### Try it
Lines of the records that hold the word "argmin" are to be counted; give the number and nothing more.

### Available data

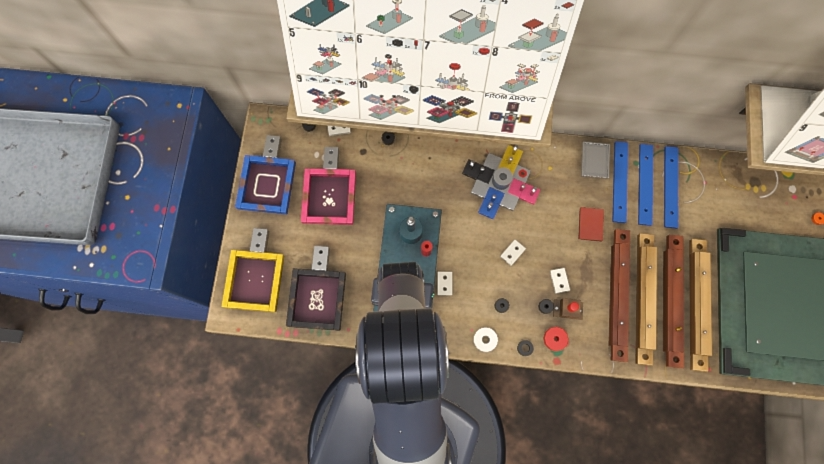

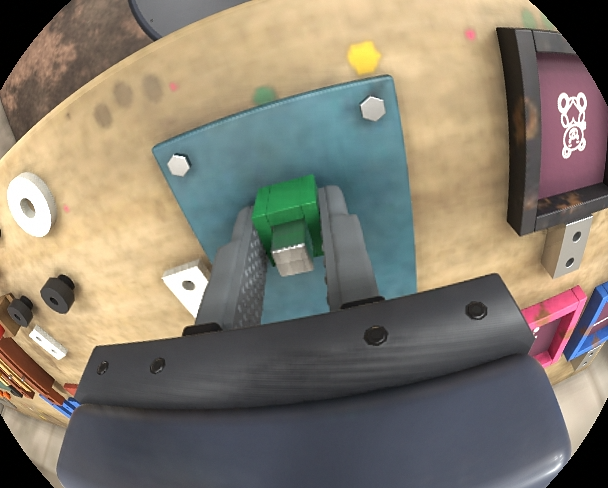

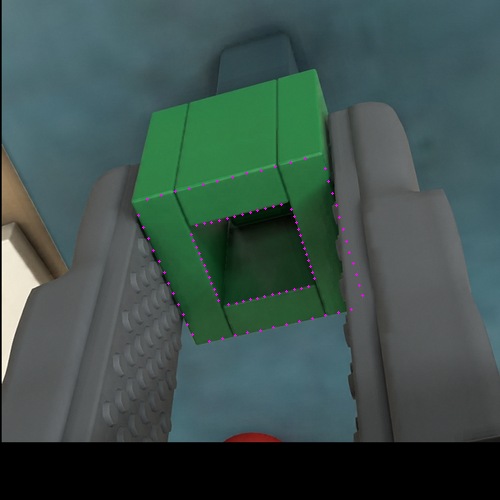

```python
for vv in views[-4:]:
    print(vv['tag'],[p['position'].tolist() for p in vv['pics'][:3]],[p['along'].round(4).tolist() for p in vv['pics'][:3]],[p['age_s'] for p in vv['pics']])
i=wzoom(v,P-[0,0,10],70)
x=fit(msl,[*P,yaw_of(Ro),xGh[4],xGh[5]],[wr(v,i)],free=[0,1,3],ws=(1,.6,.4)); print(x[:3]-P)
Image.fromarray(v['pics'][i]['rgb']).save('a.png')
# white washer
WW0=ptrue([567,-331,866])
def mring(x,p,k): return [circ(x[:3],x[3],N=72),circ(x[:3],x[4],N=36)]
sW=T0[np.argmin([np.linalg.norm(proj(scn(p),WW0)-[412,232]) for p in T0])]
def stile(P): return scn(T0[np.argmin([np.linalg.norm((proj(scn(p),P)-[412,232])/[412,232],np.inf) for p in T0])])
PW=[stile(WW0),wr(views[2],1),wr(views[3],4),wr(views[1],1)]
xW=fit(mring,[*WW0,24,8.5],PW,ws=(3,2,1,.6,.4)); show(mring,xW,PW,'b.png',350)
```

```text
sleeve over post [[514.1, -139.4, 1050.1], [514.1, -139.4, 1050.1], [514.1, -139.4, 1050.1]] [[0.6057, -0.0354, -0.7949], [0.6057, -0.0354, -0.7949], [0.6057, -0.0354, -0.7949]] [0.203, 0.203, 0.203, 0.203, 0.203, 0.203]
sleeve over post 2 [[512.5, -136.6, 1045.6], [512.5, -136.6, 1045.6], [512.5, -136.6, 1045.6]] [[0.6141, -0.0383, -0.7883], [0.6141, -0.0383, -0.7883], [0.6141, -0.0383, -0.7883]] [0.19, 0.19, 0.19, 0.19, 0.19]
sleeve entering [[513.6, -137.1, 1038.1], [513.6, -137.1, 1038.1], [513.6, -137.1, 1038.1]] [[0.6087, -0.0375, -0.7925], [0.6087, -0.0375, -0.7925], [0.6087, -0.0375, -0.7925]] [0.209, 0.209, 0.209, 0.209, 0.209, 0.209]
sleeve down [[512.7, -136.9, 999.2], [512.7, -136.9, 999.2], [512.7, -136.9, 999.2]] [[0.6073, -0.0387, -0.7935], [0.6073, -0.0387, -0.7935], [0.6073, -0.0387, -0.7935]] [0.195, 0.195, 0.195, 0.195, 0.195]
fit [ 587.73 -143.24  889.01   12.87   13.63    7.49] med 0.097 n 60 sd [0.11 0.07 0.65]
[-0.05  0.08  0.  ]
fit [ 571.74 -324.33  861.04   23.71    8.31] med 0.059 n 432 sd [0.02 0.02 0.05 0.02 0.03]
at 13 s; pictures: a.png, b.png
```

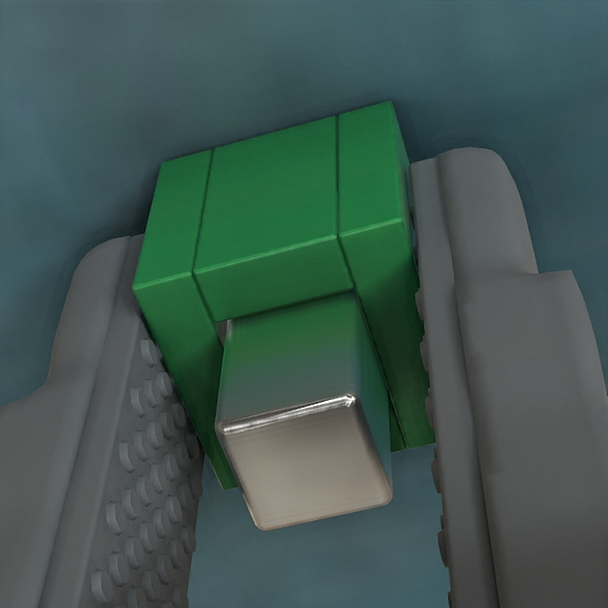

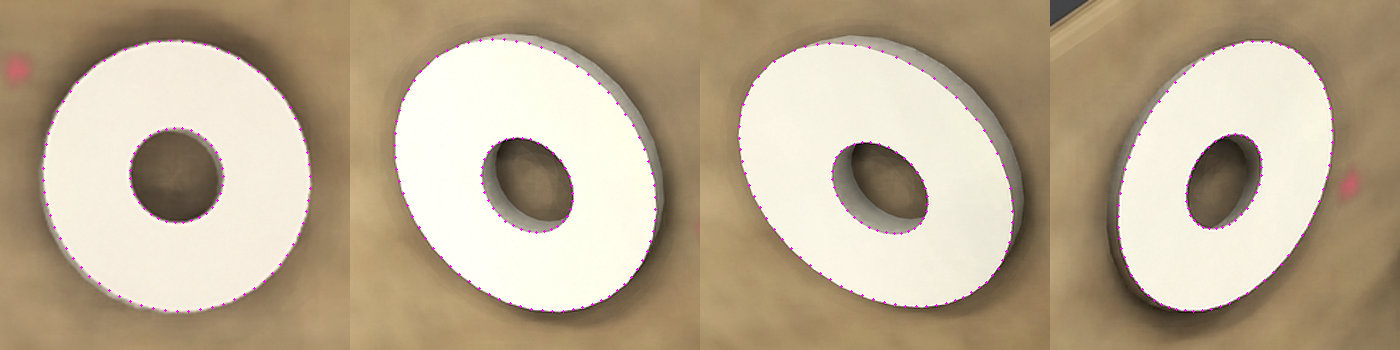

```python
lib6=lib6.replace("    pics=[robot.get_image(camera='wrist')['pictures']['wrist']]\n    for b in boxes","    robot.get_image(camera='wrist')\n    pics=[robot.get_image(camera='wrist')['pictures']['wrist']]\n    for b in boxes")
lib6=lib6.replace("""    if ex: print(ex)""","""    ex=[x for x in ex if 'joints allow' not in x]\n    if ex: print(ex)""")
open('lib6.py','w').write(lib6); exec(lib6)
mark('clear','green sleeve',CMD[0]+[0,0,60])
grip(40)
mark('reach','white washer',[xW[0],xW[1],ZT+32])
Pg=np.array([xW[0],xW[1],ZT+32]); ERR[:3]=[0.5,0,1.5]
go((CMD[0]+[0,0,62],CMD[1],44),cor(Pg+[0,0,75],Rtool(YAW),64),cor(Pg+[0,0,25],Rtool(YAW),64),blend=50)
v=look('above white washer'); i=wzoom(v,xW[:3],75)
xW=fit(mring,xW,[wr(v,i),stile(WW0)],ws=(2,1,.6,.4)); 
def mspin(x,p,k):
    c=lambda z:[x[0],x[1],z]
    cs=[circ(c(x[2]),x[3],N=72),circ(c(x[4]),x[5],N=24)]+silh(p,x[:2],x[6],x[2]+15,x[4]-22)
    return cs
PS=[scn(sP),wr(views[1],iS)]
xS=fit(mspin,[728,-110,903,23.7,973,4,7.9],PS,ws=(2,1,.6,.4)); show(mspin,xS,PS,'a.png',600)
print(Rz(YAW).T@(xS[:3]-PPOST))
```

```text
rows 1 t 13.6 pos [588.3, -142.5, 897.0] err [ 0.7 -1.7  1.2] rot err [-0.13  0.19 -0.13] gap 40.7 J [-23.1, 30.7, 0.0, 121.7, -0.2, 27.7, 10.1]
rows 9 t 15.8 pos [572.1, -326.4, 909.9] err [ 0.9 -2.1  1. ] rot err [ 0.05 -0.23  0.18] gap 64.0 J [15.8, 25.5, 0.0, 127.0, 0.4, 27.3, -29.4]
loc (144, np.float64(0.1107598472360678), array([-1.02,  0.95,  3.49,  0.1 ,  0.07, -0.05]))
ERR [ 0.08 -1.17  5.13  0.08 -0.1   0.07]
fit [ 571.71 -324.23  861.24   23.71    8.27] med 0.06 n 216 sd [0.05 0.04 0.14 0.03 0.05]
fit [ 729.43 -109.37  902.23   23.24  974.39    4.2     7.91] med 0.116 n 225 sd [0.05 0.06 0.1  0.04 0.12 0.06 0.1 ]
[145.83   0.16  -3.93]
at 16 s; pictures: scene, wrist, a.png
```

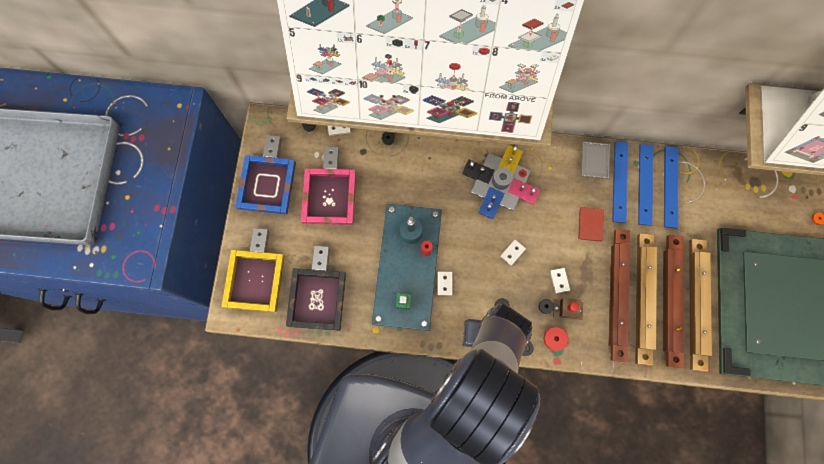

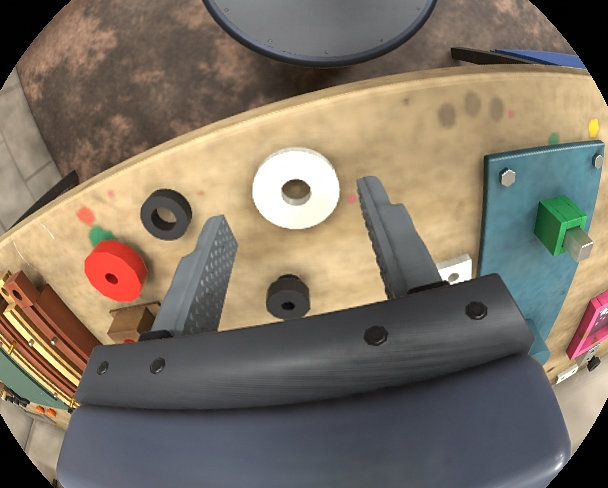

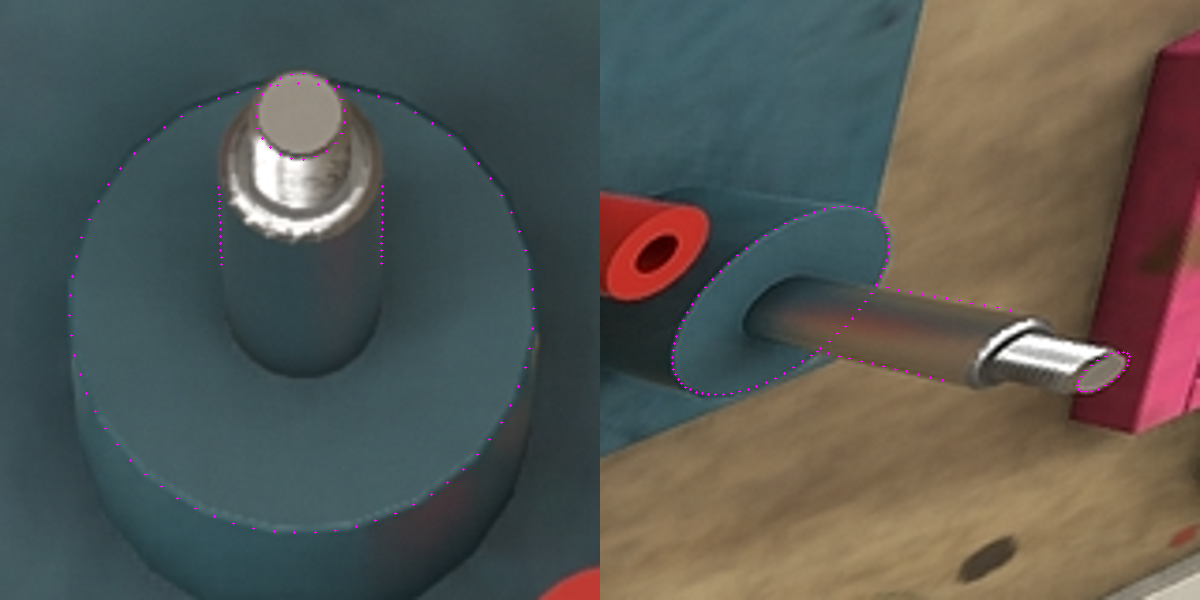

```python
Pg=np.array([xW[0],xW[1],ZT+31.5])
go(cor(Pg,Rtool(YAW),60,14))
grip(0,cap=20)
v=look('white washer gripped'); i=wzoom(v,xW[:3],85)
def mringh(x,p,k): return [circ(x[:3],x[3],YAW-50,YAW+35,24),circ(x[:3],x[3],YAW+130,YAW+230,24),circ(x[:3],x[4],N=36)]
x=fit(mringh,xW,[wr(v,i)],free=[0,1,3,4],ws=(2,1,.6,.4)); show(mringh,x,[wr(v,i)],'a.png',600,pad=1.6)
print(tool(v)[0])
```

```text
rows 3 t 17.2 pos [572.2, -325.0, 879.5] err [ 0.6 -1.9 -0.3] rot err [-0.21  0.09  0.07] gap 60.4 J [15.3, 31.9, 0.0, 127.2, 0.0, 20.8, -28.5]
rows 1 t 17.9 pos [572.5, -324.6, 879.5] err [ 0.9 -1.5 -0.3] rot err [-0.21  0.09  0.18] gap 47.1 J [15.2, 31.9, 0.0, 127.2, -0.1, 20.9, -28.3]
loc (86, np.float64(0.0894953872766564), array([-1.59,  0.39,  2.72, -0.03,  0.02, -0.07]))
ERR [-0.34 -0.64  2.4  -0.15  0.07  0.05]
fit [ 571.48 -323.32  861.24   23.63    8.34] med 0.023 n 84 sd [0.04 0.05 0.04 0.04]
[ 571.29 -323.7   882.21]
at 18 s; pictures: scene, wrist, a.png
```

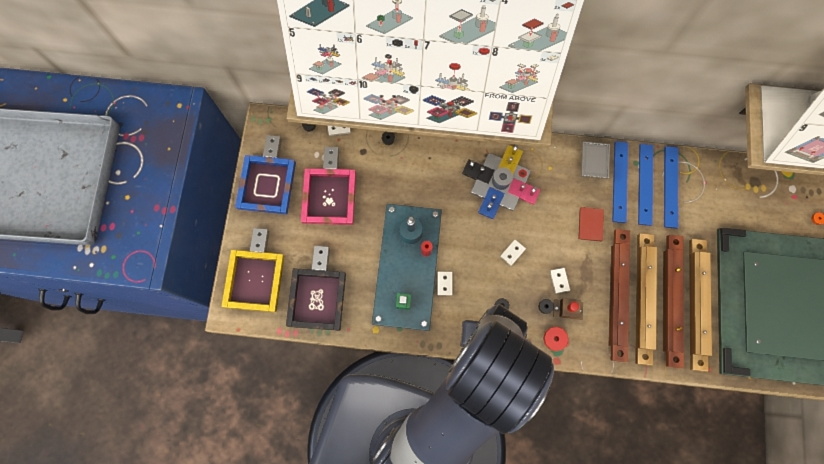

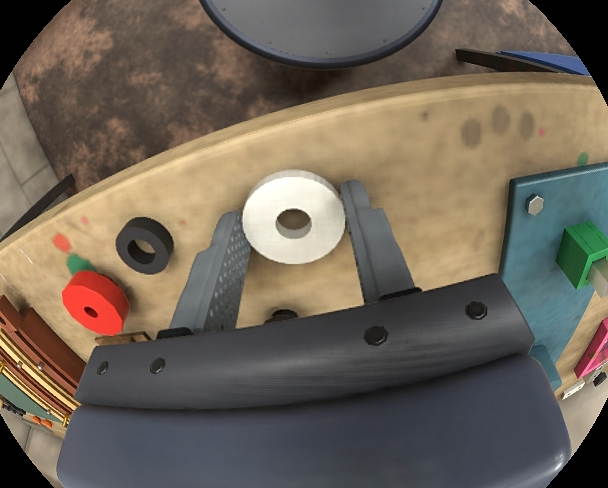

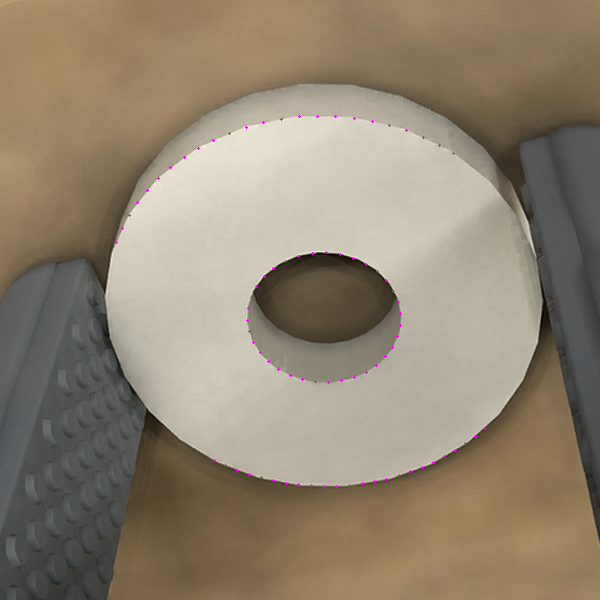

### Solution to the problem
2